In sostanza, l’Istituto si è trovato a dover evidenziare – forse anche nell’ottica delle preoccupazioni imprenditoriali – che la riconducibilità del contagio da Covid-19 nell’alveo degli infortuni sul lavoro (ex art. 42, comma 2, D.L. n. 18/2020) non determina in modo automatico e diretto il riconoscimento della responsabilità civile e penale del datore di lavoro, in quanto i criteri per l’erogazione dell’indennizzo previsto in caso di infortunio sono totalmente diversi da quelli necessari alla configurabilità della responsabilità del datore di lavoro in sede penale e civile.

Singolare, tuttavia, il modo in cui l’INAIL ha inteso concludere tale comunicato, ove si legge che “la molteplicità delle modalità del contagio e la mutevolezza delle prescrizioni da adottare sui luoghi di lavoro, oggetto di continuo aggiornamento da parte delle autorità in relazione all’andamento epidemiologico, rendano peraltro estremamente difficile la configurabilità della responsabilità civile e penale dei datori di lavoro”.

Quasi a voler, in questa nuova fase, tranquillizzare fortemente aziende, imprenditori e datori di lavoro in genere, infondendo loro ottimismo e coraggio nella ripresa delle proprie attività.

La circolare esplicativa preannunciata è stata pubblicata ieri: si tratta della n. 22 del 20.05.2020 (qui consultabile), la quale è suddivisa in tre macro aree: i. la tutela Inail ex art. 42, comma 2, D.L. n. 18/2020, convertito con L. n. 27/2020; ii. l’accertamento dell’infortunio da contagio da SARS-Cov-2; iii. il regresso.

In questa nota, ci concentreremo sui primi due argomenti.

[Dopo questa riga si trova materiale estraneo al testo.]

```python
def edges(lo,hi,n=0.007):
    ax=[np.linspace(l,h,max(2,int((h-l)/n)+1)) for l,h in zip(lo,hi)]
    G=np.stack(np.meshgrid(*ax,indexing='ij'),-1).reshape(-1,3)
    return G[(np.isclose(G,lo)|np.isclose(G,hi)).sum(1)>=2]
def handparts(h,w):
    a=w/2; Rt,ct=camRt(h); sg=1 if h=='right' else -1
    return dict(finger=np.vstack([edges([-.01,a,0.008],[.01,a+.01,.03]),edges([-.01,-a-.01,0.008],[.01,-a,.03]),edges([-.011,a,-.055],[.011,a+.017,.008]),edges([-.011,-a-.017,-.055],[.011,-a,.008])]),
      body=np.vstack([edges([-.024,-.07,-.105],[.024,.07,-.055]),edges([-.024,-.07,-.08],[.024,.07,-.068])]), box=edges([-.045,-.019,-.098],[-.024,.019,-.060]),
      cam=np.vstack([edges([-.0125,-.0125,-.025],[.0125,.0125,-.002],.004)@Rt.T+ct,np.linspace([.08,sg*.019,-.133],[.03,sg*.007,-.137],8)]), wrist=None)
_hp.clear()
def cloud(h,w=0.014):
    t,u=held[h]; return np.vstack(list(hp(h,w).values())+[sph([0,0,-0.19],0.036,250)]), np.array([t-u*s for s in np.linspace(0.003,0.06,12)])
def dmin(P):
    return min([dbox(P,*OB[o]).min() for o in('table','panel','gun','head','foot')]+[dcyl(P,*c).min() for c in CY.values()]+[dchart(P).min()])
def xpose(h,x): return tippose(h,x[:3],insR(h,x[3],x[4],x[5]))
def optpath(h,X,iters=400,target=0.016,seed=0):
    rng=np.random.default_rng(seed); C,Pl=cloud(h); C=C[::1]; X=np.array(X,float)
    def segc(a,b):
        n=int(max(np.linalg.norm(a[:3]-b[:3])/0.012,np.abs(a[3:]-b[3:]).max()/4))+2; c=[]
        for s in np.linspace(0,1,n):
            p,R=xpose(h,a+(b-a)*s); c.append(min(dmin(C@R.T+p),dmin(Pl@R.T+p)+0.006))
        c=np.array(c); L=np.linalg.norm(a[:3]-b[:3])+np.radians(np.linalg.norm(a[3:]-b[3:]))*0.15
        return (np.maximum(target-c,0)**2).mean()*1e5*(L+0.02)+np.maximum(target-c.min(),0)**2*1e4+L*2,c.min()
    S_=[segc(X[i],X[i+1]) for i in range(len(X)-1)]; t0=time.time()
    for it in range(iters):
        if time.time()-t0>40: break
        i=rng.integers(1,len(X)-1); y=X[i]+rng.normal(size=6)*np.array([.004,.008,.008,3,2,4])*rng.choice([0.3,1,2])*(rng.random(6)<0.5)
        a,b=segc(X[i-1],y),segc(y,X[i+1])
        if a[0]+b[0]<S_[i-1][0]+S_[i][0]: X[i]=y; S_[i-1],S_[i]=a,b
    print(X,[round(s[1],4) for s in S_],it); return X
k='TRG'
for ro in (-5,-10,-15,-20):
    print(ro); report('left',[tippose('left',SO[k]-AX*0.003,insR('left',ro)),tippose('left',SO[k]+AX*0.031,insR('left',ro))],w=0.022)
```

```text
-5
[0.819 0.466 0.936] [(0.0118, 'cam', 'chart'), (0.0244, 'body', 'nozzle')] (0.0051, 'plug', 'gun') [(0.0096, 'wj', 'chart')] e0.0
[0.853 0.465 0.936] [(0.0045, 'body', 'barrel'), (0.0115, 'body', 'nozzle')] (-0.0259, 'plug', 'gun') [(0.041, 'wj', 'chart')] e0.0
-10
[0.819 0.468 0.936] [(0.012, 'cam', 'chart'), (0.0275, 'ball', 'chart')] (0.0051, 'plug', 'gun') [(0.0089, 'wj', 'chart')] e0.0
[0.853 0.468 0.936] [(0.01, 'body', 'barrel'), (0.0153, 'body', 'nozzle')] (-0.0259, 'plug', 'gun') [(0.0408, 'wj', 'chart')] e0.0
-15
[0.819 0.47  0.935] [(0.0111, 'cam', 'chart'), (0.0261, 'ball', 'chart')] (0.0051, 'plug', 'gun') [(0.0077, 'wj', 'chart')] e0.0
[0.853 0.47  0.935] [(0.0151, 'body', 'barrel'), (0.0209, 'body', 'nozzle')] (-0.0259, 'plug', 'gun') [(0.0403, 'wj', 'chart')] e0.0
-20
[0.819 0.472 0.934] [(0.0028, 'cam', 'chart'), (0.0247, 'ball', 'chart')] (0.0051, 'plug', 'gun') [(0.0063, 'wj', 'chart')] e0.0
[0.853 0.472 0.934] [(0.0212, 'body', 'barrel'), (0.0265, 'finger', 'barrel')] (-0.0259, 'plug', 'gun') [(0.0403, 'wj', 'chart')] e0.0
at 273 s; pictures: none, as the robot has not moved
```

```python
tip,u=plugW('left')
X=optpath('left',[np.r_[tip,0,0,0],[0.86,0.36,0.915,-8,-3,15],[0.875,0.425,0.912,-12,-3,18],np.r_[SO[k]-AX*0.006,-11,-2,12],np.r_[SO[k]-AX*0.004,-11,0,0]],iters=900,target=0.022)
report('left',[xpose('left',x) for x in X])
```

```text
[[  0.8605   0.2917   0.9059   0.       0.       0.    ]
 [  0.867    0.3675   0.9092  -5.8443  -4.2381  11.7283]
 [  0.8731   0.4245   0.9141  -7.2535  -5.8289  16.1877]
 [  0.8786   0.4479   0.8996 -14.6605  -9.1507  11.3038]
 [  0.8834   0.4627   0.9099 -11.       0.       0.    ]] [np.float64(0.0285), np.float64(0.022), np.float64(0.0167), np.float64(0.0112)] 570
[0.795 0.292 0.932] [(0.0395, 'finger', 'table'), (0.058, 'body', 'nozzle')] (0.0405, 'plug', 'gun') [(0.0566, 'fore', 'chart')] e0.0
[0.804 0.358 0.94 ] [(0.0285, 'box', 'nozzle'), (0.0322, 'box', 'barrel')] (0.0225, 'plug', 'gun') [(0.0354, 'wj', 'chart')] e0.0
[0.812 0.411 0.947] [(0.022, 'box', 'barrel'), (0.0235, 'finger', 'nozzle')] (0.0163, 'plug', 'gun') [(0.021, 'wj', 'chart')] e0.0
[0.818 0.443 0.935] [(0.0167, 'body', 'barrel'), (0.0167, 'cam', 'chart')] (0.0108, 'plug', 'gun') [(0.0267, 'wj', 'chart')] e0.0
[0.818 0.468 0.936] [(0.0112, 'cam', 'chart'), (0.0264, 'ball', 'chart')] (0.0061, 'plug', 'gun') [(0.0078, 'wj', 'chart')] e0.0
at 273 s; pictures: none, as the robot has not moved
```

Sulla tutela INAIL ex art. 42, comma 2, D.L. n. 18/2020, convertito con L. n. 27/2020

In sostanza l’Istituto parte dalla premessa che l’infezione da SARS-Cov-2 è un’infezione da agente biologico e, in quanto tale, deve rientrare – in caso di contagio in occasione di lavoro – tra le coperture INAIL quale infortunio, non tanto perché dettato dall’art. 42, comma 2, D.L. n. 18/2020 quanto perché “Si tratta della riaffermazione di principi vigenti da decenni, come già richiamati dalla circolare 3 aprile 2020, n. 13, nell’ambito della disciplina speciale infortunistica, confermati dalla scienza medico-legale e dalla giurisprudenza di legittimità in materia di patologie causate da agenti biologici”.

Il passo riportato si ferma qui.